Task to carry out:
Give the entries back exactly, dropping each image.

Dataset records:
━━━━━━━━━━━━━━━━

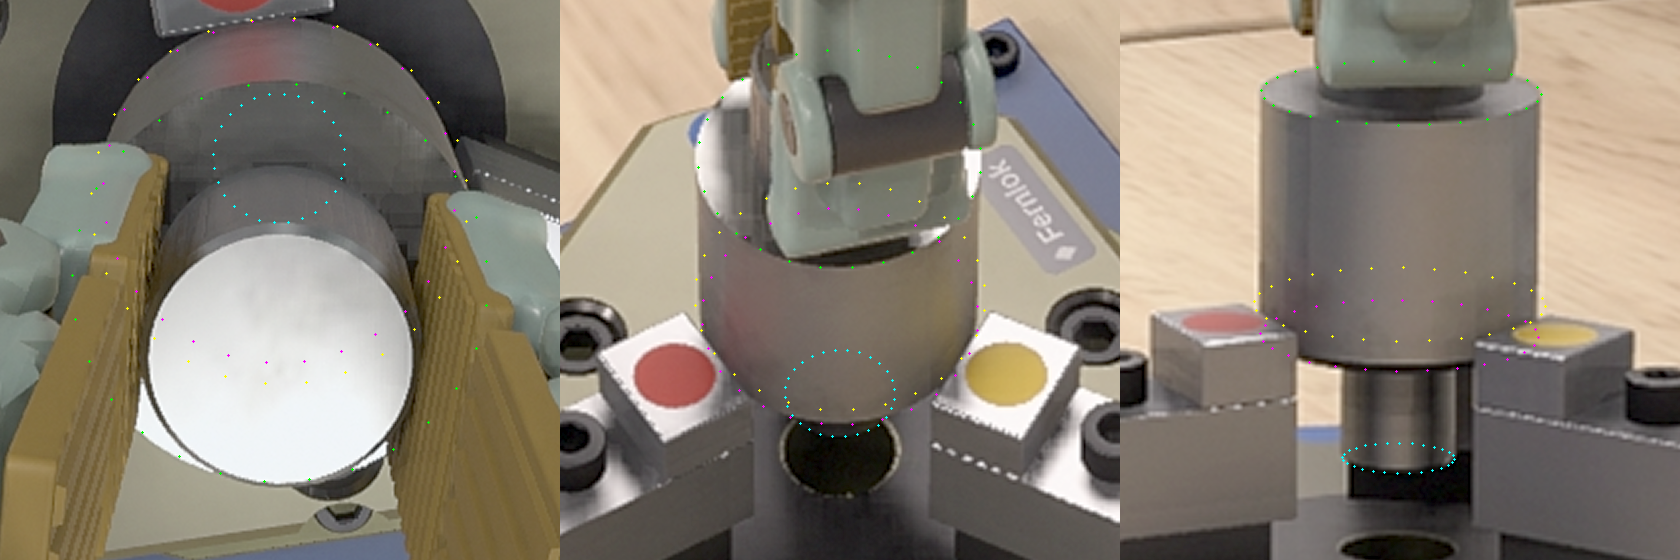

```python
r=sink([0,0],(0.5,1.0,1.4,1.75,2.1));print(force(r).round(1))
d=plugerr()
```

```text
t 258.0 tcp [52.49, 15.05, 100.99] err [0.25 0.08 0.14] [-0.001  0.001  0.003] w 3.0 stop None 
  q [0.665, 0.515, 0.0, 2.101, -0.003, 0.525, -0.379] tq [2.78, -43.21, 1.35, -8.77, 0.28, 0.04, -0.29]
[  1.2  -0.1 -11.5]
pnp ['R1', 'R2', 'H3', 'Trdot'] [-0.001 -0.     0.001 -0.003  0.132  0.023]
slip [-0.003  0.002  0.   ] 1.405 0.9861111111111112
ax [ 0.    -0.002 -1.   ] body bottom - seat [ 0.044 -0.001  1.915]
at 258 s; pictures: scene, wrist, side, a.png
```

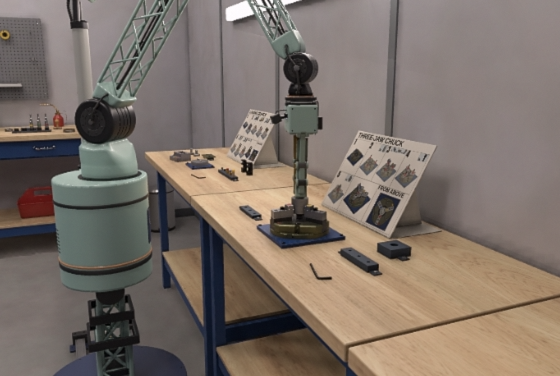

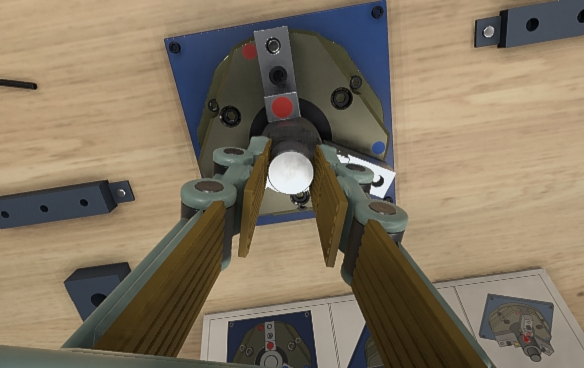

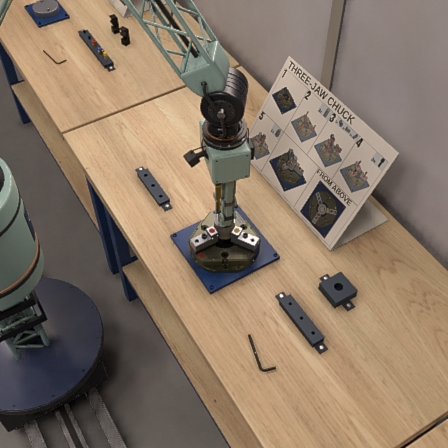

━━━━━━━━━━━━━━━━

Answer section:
```python
r=sink([0,0],(0.5,1.0,1.4,1.75,2.1));print(force(r).round(1))
d=plugerr()
```

```text
t 258.0 tcp [52.49, 15.05, 100.99] err [0.25 0.08 0.14] [-0.001  0.001  0.003] w 3.0 stop None 
  q [0.665, 0.515, 0.0, 2.101, -0.003, 0.525, -0.379] tq [2.78, -43.21, 1.35, -8.77, 0.28, 0.04, -0.29]
[  1.2  -0.1 -11.5]
pnp ['R1', 'R2', 'H3', 'Trdot'] [-0.001 -0.     0.001 -0.003  0.132  0.023]
slip [-0.003  0.002  0.   ] 1.405 0.9861111111111112
ax [ 0.    -0.002 -1.   ] body bottom - seat [ 0.044 -0.001  1.915]
at 258 s; pictures: scene, wrist, side, a.png
```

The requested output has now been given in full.